Podgląd pojedynczego posta
Stary 20.12.2002, 00:34   #11
cemi83
Stały bywalec ;)
 
Data rejestracji: 13.09.2002
Lokalizacja: Warszawa
Posty: 84
cemi83 w tym momencie nie ma Reputacji dodatnich ani ujemnych <0  pkt>
DO BZYKA Nie tylko prąd lasera

Panie Bzyk! Nie zawsze jest wina zbyt małego prądu lasera. Ja mam jeden odtwarzacz, który przerabiałem bo syfił mi na CD-R. Przczyną była, poza małym wzmocnieniem sygnału EFM (dodałem wzmacniacz), za krótka stała czasowa przestrajania generatora RC współpracującego z demodulatorem EFM - przestrajał się tak szybko, że nadążał za sporymi błedami JITTER na CD-rach co skutkowało wysokim współczynnikiem błędów C1. Po wymianie jednego kondensatora na większy problem zniknął.
U mnie jest pewna zasada: odtwarzacz "nie wszystkożerny" nie ma racji bytu. Ten opisany przed chwilą przerobiłem ale miałem jeszcze inny, z którym nie mogłem się uporać więc go rozebrałem na części.

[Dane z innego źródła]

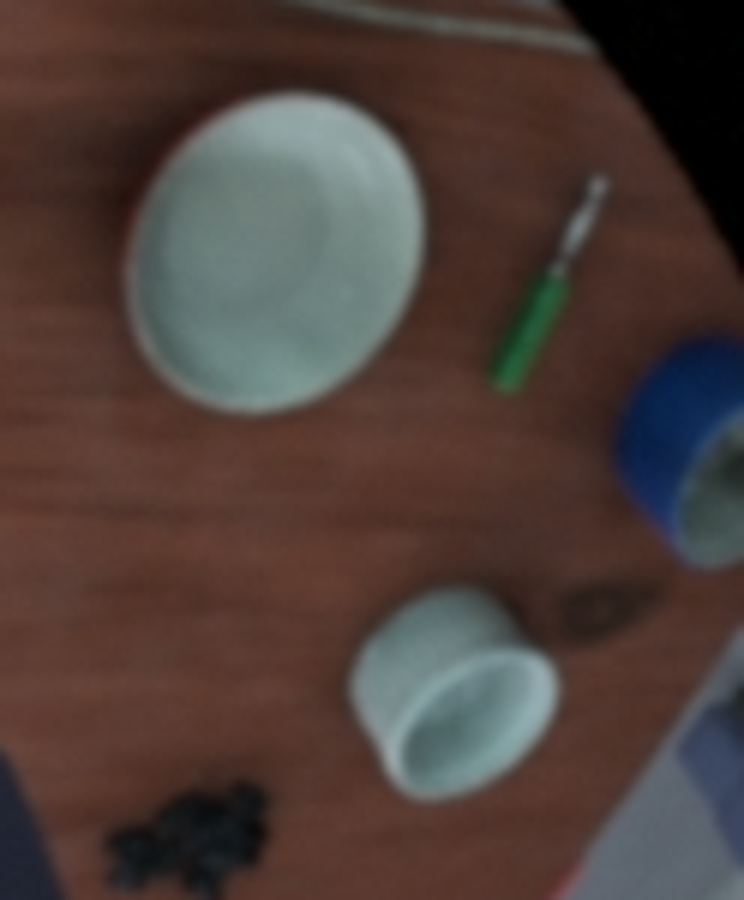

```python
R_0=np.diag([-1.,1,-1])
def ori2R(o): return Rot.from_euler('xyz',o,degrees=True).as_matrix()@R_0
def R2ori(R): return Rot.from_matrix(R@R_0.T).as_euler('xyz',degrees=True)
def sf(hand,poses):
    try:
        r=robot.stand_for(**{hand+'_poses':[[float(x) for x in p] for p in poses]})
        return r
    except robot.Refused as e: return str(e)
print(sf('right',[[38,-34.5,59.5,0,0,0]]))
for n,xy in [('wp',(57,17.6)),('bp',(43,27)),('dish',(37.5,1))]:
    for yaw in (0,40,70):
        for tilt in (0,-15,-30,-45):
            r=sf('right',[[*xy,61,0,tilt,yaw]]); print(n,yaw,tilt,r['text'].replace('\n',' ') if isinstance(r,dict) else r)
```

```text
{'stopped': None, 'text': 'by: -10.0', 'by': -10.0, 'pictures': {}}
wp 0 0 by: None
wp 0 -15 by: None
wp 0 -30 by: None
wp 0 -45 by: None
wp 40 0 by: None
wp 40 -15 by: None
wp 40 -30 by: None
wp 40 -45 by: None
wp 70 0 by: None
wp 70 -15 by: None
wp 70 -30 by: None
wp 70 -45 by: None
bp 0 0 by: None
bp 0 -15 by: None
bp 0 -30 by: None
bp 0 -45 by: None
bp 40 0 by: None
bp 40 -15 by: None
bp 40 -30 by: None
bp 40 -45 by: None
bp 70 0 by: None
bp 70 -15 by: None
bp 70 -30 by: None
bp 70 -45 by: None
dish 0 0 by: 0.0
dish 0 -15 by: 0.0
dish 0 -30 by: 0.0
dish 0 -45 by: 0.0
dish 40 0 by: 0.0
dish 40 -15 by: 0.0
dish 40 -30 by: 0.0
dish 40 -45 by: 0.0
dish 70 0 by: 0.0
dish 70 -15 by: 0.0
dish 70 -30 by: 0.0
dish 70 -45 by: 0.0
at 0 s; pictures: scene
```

Zdolności odczytu CD-R nie zależą też ściśle od wieku odtwarzacza.
Z moich obserwcji wynika np. że w odtwarzaczach z laserami sony KSS-150 lub KSS-210 (sprzed około 10 lat) z procesorem sygnału z serii CXD-113x chodzi właściwie wszystko (oprócz CDRW oczywiście). Z kolei przy nowszym układzie CXD-116x są już jaja często.
Z innej bajki: mam też odtwarzacz WEGA-122C (ruski) zrobiony na podzespołach SANYO (laser i płytka, z tym że głowny procesor sygnałowy jest Yamahy). CHodzi jak złoto, łyka nawet płytki CD-R, które leżały odblaskową stroną na słońcu tak że aż zmieniły kolor spodu.
Może też zdolność odczytywania zależeć od egzemplarza lasera (na przykład jak trafił ci się jakiś d.u.piasty, albo się kończy co jest często równoważne), albo oczywiście może też być "taka uroda" głowicy laserowej. Raczej nie polecam zwiększania prądu lasera - najwyżej o 10-30%. Jak nie czyta to nie czyta kup inny odtwarzacz albo próbuj inne płyty i nagrywarki itd. Ale według mnie to odtwarzacz tak czy tak do d___.